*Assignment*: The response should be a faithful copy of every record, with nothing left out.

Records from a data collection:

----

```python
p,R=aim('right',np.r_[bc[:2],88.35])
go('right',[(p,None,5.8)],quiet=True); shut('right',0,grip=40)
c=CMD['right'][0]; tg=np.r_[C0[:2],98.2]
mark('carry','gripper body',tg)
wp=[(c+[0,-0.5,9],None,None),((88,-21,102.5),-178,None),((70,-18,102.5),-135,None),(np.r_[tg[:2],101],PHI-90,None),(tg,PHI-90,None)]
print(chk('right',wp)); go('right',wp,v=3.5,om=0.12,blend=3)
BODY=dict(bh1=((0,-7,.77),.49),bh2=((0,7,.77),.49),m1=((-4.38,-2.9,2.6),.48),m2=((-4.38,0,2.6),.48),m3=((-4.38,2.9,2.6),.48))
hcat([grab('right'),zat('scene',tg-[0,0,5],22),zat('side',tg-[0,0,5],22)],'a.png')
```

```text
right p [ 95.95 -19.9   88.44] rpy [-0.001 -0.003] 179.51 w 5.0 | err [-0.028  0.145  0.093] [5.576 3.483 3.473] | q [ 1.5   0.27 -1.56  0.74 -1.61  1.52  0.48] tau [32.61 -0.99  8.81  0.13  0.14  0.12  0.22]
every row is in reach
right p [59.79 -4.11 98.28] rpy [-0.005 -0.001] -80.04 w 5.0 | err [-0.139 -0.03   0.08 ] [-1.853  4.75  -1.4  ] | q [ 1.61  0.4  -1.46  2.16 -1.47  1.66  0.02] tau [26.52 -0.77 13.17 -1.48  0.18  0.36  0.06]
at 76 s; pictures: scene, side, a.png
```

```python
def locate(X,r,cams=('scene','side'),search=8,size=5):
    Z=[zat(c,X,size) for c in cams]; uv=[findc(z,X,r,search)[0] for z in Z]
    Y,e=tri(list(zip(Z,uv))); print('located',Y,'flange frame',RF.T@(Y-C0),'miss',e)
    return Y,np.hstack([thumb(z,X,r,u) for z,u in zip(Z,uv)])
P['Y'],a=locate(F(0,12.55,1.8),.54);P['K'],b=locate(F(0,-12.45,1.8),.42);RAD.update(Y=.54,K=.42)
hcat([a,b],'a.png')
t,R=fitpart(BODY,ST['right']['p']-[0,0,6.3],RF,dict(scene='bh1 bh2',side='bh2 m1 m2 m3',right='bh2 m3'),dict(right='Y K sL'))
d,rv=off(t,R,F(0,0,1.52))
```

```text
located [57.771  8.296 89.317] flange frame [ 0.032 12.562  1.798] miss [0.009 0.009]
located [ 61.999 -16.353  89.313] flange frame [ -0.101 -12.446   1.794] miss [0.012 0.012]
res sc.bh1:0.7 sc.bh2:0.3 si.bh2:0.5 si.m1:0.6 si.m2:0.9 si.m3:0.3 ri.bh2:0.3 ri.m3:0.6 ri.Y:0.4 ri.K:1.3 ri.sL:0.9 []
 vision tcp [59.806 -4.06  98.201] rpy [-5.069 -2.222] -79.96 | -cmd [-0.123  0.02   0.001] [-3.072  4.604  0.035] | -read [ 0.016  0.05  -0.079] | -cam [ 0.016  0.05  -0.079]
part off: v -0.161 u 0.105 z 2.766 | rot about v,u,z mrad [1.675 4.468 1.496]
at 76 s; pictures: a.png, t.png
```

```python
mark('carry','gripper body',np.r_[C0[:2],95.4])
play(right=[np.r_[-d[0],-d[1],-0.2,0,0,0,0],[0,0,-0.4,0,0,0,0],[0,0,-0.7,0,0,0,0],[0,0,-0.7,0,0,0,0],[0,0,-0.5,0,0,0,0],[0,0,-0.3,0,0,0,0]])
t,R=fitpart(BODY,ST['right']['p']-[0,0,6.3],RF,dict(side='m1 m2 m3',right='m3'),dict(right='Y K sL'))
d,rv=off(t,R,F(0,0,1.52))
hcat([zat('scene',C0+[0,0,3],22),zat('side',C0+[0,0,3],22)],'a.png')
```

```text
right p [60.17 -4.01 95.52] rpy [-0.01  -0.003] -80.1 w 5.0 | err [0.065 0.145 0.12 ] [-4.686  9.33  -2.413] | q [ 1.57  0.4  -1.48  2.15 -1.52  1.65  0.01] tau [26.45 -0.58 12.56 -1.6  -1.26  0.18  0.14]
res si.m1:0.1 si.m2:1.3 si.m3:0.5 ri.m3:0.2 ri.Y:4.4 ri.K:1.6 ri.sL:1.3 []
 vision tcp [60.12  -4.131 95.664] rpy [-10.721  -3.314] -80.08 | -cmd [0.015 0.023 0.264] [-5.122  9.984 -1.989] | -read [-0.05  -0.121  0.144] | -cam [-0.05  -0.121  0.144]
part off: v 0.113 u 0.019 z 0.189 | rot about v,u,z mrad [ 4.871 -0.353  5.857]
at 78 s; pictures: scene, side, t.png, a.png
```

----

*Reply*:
```python
p,R=aim('right',np.r_[bc[:2],88.35])
go('right',[(p,None,5.8)],quiet=True); shut('right',0,grip=40)
c=CMD['right'][0]; tg=np.r_[C0[:2],98.2]
mark('carry','gripper body',tg)
wp=[(c+[0,-0.5,9],None,None),((88,-21,102.5),-178,None),((70,-18,102.5),-135,None),(np.r_[tg[:2],101],PHI-90,None),(tg,PHI-90,None)]
print(chk('right',wp)); go('right',wp,v=3.5,om=0.12,blend=3)
BODY=dict(bh1=((0,-7,.77),.49),bh2=((0,7,.77),.49),m1=((-4.38,-2.9,2.6),.48),m2=((-4.38,0,2.6),.48),m3=((-4.38,2.9,2.6),.48))
hcat([grab('right'),zat('scene',tg-[0,0,5],22),zat('side',tg-[0,0,5],22)],'a.png')
```

```text
right p [ 95.95 -19.9   88.44] rpy [-0.001 -0.003] 179.51 w 5.0 | err [-0.028  0.145  0.093] [5.576 3.483 3.473] | q [ 1.5   0.27 -1.56  0.74 -1.61  1.52  0.48] tau [32.61 -0.99  8.81  0.13  0.14  0.12  0.22]
every row is in reach
right p [59.79 -4.11 98.28] rpy [-0.005 -0.001] -80.04 w 5.0 | err [-0.139 -0.03   0.08 ] [-1.853  4.75  -1.4  ] | q [ 1.61  0.4  -1.46  2.16 -1.47  1.66  0.02] tau [26.52 -0.77 13.17 -1.48  0.18  0.36  0.06]
at 76 s; pictures: scene, side, a.png
```

```python
def locate(X,r,cams=('scene','side'),search=8,size=5):
    Z=[zat(c,X,size) for c in cams]; uv=[findc(z,X,r,search)[0] for z in Z]
    Y,e=tri(list(zip(Z,uv))); print('located',Y,'flange frame',RF.T@(Y-C0),'miss',e)
    return Y,np.hstack([thumb(z,X,r,u) for z,u in zip(Z,uv)])
P['Y'],a=locate(F(0,12.55,1.8),.54);P['K'],b=locate(F(0,-12.45,1.8),.42);RAD.update(Y=.54,K=.42)
hcat([a,b],'a.png')
t,R=fitpart(BODY,ST['right']['p']-[0,0,6.3],RF,dict(scene='bh1 bh2',side='bh2 m1 m2 m3',right='bh2 m3'),dict(right='Y K sL'))
d,rv=off(t,R,F(0,0,1.52))
```

```text
located [57.771  8.296 89.317] flange frame [ 0.032 12.562  1.798] miss [0.009 0.009]
located [ 61.999 -16.353  89.313] flange frame [ -0.101 -12.446   1.794] miss [0.012 0.012]
res sc.bh1:0.7 sc.bh2:0.3 si.bh2:0.5 si.m1:0.6 si.m2:0.9 si.m3:0.3 ri.bh2:0.3 ri.m3:0.6 ri.Y:0.4 ri.K:1.3 ri.sL:0.9 []
 vision tcp [59.806 -4.06  98.201] rpy [-5.069 -2.222] -79.96 | -cmd [-0.123  0.02   0.001] [-3.072  4.604  0.035] | -read [ 0.016  0.05  -0.079] | -cam [ 0.016  0.05  -0.079]
part off: v -0.161 u 0.105 z 2.766 | rot about v,u,z mrad [1.675 4.468 1.496]
at 76 s; pictures: a.png, t.png
```

```python
mark('carry','gripper body',np.r_[C0[:2],95.4])
play(right=[np.r_[-d[0],-d[1],-0.2,0,0,0,0],[0,0,-0.4,0,0,0,0],[0,0,-0.7,0,0,0,0],[0,0,-0.7,0,0,0,0],[0,0,-0.5,0,0,0,0],[0,0,-0.3,0,0,0,0]])
t,R=fitpart(BODY,ST['right']['p']-[0,0,6.3],RF,dict(side='m1 m2 m3',right='m3'),dict(right='Y K sL'))
d,rv=off(t,R,F(0,0,1.52))
hcat([zat('scene',C0+[0,0,3],22),zat('side',C0+[0,0,3],22)],'a.png')
```

```text
right p [60.17 -4.01 95.52] rpy [-0.01  -0.003] -80.1 w 5.0 | err [0.065 0.145 0.12 ] [-4.686  9.33  -2.413] | q [ 1.57  0.4  -1.48  2.15 -1.52  1.65  0.01] tau [26.45 -0.58 12.56 -1.6  -1.26  0.18  0.14]
res si.m1:0.1 si.m2:1.3 si.m3:0.5 ri.m3:0.2 ri.Y:4.4 ri.K:1.6 ri.sL:1.3 []
 vision tcp [60.12  -4.131 95.664] rpy [-10.721  -3.314] -80.08 | -cmd [0.015 0.023 0.264] [-5.122  9.984 -1.989] | -read [-0.05  -0.121  0.144] | -cam [-0.05  -0.121  0.144]
part off: v 0.113 u 0.019 z 0.189 | rot about v,u,z mrad [ 4.871 -0.353  5.857]
at 78 s; pictures: scene, side, t.png, a.png
```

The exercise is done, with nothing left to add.